Tribunal considers whether atheism a creed

ST. CATHARINES – Is atheism a creed, therefore deserving protection under the Ontario Human Rights Code?

Versions of that question dominated a high-profile tribunal held in St. Catharines Wednesday.

Rene Chouinard seeks to quash a District School Board of Niagara policy allowing third-party religious material distributions in schools.

In the second and final Ontario Human Rights Tribunal hearing date, lawyers representing the DSBN brought up the issue of atheism’s protection from discrimination under the provincial Human Rights Code.

It was among points brought up by the lawyers insisting the distribution policy and its administration did not violate the Code.

“To get in the front door, you need to show that you enjoy the benefit of a protected group,” said lawyer Derek Bell.

“I submit Mr.
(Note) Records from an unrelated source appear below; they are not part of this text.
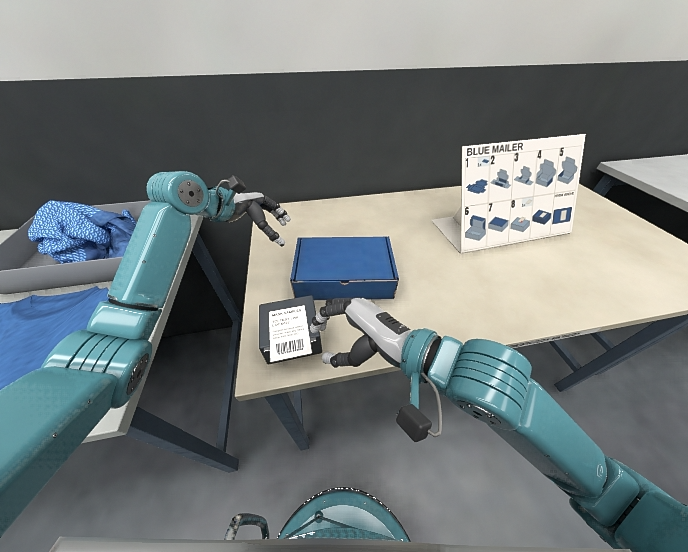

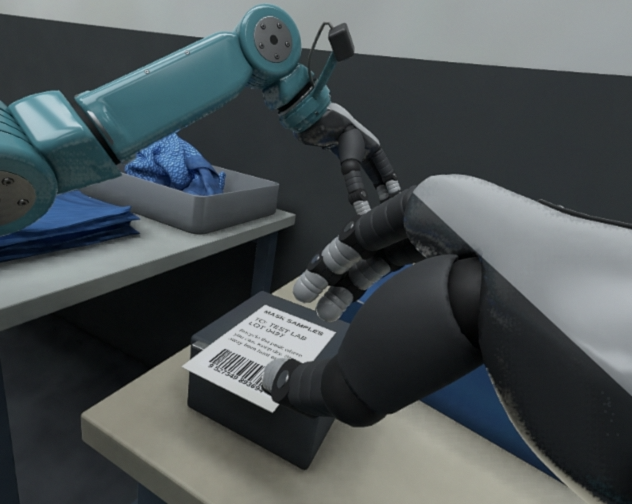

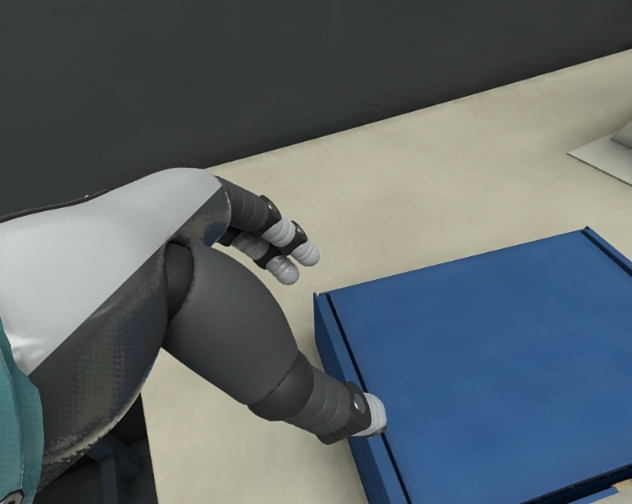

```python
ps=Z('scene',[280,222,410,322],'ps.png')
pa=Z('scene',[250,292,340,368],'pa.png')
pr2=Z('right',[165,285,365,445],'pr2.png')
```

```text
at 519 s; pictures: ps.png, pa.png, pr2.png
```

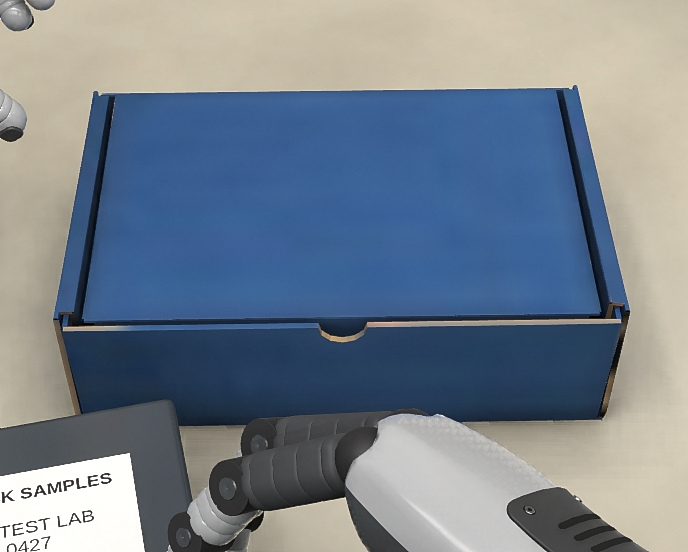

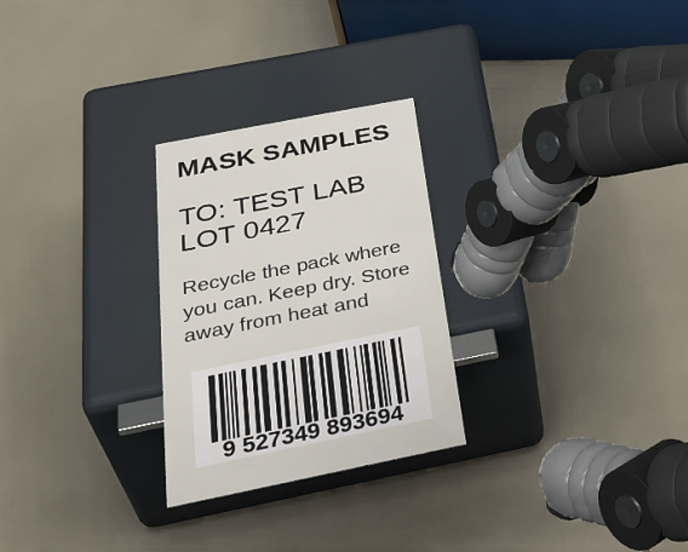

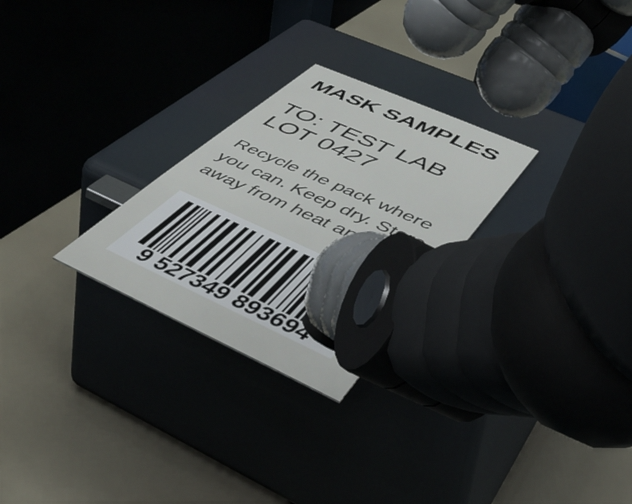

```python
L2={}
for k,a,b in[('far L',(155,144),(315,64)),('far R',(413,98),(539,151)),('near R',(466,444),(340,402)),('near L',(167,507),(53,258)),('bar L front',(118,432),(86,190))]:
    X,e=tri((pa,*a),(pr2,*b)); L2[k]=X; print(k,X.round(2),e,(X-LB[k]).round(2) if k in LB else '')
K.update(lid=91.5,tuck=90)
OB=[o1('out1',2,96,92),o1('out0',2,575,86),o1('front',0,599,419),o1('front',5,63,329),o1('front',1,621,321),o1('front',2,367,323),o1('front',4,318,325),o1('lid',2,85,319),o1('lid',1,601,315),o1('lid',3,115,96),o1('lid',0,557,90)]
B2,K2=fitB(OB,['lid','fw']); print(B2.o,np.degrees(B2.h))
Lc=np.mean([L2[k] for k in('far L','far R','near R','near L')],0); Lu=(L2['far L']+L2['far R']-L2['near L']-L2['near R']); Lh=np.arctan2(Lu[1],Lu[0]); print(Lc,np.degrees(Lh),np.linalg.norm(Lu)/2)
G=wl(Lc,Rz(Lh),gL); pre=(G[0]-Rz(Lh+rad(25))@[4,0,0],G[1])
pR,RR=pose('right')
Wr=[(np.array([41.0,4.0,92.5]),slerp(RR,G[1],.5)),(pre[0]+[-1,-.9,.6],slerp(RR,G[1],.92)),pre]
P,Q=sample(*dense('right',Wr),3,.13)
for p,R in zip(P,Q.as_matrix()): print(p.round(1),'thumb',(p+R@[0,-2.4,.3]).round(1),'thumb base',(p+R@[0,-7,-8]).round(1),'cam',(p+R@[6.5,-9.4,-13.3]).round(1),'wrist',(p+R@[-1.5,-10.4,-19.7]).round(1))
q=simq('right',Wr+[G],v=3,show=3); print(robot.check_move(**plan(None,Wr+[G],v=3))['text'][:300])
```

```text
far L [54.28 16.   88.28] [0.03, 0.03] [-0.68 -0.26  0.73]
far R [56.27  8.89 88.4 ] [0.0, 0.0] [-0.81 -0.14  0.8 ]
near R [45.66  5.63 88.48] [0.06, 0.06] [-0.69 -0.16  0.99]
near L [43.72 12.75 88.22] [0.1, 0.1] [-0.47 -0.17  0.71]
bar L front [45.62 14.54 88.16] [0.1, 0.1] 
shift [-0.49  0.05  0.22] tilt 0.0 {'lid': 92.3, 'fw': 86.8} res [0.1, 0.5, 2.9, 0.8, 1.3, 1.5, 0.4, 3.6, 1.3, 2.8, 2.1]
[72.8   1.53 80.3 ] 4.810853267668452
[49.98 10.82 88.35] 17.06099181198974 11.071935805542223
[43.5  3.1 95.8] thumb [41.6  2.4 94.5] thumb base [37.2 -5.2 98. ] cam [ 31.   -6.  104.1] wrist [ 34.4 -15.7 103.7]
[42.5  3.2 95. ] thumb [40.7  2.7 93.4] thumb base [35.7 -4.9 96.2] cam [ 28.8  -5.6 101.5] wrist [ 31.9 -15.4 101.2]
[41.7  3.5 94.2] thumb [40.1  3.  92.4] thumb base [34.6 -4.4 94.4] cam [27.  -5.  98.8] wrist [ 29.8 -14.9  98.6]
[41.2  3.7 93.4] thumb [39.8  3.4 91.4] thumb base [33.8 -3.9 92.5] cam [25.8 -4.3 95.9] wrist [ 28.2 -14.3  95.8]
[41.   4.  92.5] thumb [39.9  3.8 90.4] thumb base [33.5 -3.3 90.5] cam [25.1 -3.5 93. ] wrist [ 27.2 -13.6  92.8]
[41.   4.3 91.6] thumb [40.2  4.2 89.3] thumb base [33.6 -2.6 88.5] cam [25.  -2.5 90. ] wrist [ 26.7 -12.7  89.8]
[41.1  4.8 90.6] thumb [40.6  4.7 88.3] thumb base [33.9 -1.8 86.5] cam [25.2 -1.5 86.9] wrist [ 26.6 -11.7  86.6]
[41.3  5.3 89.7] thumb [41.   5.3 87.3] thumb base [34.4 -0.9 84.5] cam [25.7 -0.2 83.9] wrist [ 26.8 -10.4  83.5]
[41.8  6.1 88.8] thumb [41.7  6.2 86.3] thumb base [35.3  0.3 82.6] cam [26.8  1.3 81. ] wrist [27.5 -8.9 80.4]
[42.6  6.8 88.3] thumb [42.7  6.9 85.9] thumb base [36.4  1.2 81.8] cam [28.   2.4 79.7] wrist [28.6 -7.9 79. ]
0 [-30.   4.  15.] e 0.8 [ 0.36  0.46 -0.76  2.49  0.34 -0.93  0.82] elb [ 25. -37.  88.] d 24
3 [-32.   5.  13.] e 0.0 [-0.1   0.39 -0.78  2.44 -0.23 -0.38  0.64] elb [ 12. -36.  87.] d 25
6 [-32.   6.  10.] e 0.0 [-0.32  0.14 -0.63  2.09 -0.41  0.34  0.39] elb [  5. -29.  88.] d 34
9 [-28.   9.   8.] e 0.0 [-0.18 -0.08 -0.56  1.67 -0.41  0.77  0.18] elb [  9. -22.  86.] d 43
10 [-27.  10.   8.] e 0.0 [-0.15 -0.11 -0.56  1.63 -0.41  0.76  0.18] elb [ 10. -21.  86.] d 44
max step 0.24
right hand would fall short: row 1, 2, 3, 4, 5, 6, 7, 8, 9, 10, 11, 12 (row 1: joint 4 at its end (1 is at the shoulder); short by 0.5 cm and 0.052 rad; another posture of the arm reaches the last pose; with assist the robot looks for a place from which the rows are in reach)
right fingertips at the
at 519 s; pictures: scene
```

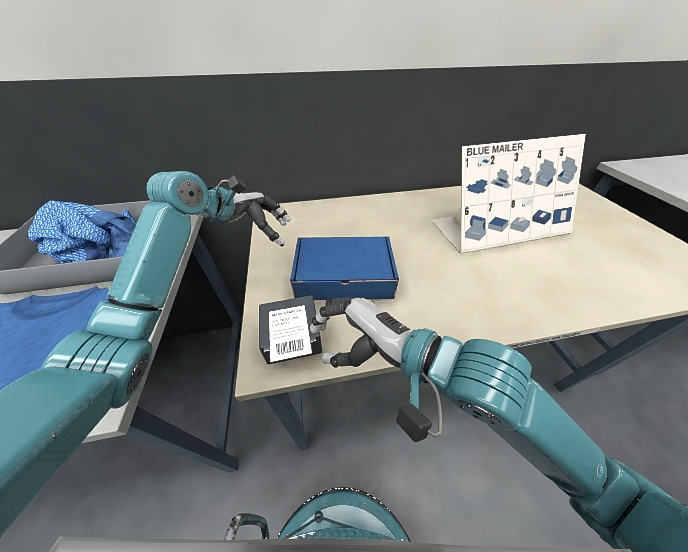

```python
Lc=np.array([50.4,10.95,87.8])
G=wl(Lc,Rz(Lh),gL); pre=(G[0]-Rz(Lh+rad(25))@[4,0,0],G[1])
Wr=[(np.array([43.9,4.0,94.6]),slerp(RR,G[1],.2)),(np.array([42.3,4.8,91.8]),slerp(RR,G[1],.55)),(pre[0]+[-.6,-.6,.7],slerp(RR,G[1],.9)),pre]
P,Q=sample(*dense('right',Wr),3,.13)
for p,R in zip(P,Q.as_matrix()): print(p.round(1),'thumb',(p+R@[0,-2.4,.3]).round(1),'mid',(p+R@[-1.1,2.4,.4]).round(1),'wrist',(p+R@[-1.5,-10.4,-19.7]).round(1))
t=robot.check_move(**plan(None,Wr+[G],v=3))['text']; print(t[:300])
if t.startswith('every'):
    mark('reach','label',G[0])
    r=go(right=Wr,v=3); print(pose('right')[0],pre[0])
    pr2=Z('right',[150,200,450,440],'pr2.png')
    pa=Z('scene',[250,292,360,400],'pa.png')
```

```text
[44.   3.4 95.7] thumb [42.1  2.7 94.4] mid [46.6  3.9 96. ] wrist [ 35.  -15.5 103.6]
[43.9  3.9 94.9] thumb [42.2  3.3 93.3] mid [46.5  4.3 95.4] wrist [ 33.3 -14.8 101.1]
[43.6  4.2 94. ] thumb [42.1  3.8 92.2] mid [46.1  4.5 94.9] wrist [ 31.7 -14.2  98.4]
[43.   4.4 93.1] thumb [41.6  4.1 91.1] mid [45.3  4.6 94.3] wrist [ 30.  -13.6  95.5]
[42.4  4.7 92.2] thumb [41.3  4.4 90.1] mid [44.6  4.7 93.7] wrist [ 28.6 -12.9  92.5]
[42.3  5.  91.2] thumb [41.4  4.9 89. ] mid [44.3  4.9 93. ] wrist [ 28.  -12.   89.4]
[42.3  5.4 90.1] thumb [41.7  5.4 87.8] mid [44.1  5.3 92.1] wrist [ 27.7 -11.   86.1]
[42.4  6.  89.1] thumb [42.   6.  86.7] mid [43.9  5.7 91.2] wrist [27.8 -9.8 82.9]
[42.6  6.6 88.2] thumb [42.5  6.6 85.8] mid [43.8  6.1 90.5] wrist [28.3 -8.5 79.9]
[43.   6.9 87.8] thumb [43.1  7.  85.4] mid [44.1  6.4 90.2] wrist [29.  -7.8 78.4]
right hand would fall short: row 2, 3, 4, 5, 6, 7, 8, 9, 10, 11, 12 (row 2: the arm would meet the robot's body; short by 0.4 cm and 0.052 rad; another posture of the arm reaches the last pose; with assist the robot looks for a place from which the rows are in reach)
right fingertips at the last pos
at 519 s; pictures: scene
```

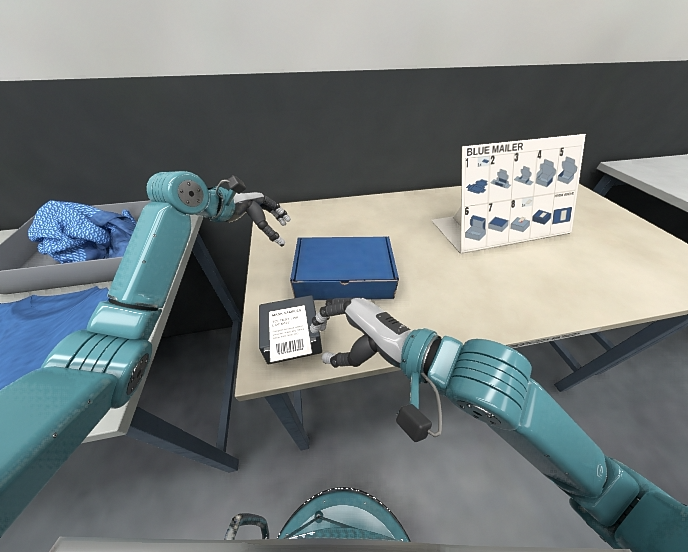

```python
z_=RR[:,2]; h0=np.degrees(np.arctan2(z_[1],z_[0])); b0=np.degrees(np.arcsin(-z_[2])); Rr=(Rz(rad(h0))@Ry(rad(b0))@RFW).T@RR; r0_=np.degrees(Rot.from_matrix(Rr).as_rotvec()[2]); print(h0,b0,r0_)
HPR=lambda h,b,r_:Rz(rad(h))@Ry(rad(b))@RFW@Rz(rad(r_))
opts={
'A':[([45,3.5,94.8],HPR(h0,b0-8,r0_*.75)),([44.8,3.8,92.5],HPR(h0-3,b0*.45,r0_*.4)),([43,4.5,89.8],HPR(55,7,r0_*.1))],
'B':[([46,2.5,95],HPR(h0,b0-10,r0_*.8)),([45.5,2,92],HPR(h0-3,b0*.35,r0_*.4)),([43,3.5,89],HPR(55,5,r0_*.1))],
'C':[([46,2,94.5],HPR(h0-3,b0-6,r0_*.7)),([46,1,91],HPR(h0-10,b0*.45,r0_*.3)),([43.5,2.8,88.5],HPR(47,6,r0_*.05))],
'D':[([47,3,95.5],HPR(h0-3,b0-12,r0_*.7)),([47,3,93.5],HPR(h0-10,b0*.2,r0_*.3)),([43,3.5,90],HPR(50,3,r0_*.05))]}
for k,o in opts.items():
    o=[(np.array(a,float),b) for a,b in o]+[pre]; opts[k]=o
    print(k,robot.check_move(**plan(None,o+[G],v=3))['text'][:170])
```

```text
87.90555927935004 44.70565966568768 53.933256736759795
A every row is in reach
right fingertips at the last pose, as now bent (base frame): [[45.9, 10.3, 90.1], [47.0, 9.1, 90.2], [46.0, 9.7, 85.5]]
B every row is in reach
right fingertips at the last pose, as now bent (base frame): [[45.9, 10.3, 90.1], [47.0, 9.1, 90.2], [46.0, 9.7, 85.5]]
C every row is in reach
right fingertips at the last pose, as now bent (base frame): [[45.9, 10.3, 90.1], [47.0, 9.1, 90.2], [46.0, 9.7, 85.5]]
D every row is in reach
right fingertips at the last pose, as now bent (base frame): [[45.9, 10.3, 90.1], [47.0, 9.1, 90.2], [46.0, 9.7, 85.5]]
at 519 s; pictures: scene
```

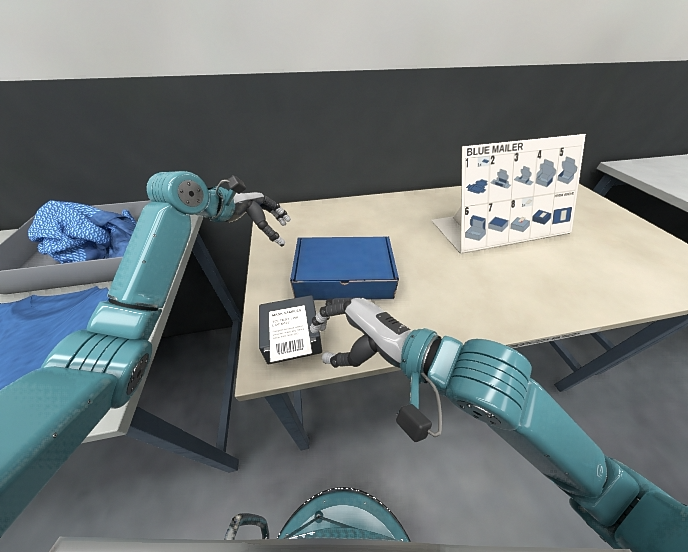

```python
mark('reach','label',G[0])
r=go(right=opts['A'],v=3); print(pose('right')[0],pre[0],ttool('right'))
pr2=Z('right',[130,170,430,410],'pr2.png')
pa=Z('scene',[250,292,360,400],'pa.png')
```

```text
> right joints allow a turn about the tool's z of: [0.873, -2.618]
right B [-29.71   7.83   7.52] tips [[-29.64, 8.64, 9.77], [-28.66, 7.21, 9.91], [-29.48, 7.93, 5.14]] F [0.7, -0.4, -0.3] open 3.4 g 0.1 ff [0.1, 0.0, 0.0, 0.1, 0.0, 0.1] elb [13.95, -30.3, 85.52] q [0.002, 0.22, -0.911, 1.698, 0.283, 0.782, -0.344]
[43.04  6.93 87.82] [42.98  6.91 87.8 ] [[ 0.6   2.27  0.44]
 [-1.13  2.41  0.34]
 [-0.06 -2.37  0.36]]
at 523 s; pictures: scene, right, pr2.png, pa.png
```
Chouinard has not established that his beliefs, whether you call it atheism, non-theism … constitutes a creed that is defined in the Code.”

The issue relates to a 2009 incident where Chouinard refused to sign a consent form allowing his daughter to receive a Gideons International Bible at her Grimsby elementary school.

His request to then have an age-appropriate atheist publication distributed to Grade 5 students at the school was turned down — along with the Gideons bible distribution.

A revised board policy allowed distribution of religious texts — and not just Gideon — under strict conditions that include parental consent and approval by the DSBN education director.

The DSBN team later argued should tribunal associate chair David White order a remedy, he shouldn’t rescind that policy, but direct the board to make it Code-compliant.

Chouinard earlier stressed his core argument is the lack of distribution of non-Christian third-party texts at the DSBN. He said the new policy allowing a wider distribution of religious texts hasn’t changed anything.   When asked to focus his discrimination complaint, Chouinard clarified himself.

“We feel the a school board’s offer to distribute Gideon material through this note is discriminatory to me as a parent,” he told White. “I was required to participate in a process that required I divulge my preference to there teacher at least.

“Of course in order to dispute this with himself this has become very public,” he said, adding he believes his daughter was also a victim of discrimination due to the distribution and board actions.

Chouinard added the initial policy affecting his family was discriminatory and the revised policy did not change that.   The remedy — he agreed, when pushed by White’s questioning — was to rescind the DSBN policy and order no religious literature be distributed in its schools.

Lawyers for both the Ontario Human Rights Commission and Canadian Civil Liberties Association also spoke at the hearing as intervenors.   They voiced concerns about the distribution policy and its compliance with provincial human rights and Canadian Charter of Rights and Freedoms.

Commission lawyer Cathy Pike argued in part the tribunal didn’t need to determine if atheism or secular humanism is a creed.

Their lawyer Sunil Gurmukh spoke of the “sensitive setting of a public school, including the peer pressure and classroom norms, to which children are acutely sensitive.

“When the tribunal is assessing the existence of pressure and compulsion, it must be assessed from the standpoint of the (sensitive) setting of a public school,” he said.

A tribunal decision will be made at a later date, possibly several months from now.